Push the detection information to target users so that the target users know the operating status of the electronic expansion valve.
A device for detecting an electronic expansion valve, which is characterized by including:

an obtaining module configured to obtain the operating frequency of the air conditioning compressor;

A first determination module configured to determine the opening change amount and the exhaust gas temperature correction amount of the electronic expansion valve when the operating frequency of the compressor is not lower than the preset frequency;

The second determination module is configured to determine the detection information of the electronic expansion valve according to the opening change amount of the electronic expansion valve and the exhaust gas temperature correction amount.
A device for detecting an electronic expansion valve, including a processor and a memory storing program instructions, characterized in that the processor is configured to execute any one of claims 1 to 7 when running the program instructions.
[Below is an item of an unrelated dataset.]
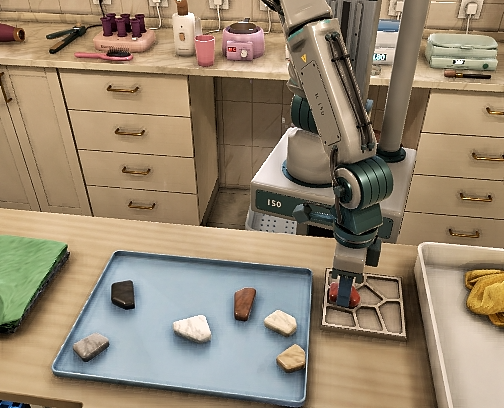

The method for detecting the electronic expansion valve described in the item.
A storage medium stores program instructions, characterized in that, when the program instructions are run, the method for detecting an electronic expansion valve according to any one of claims 1 to 7 is executed.
A computer program, when the computer program is executed by a computer, causes the computer to implement the method for detecting an electronic expansion valve according to any one of claims 1 to 7.
A computer program product. The computer program product includes computer instructions stored on a computer-readable storage medium. When the program instructions are executed by a computer, the computer implements any one of claims 1 to 7. Method for detecting electronic expansion valves.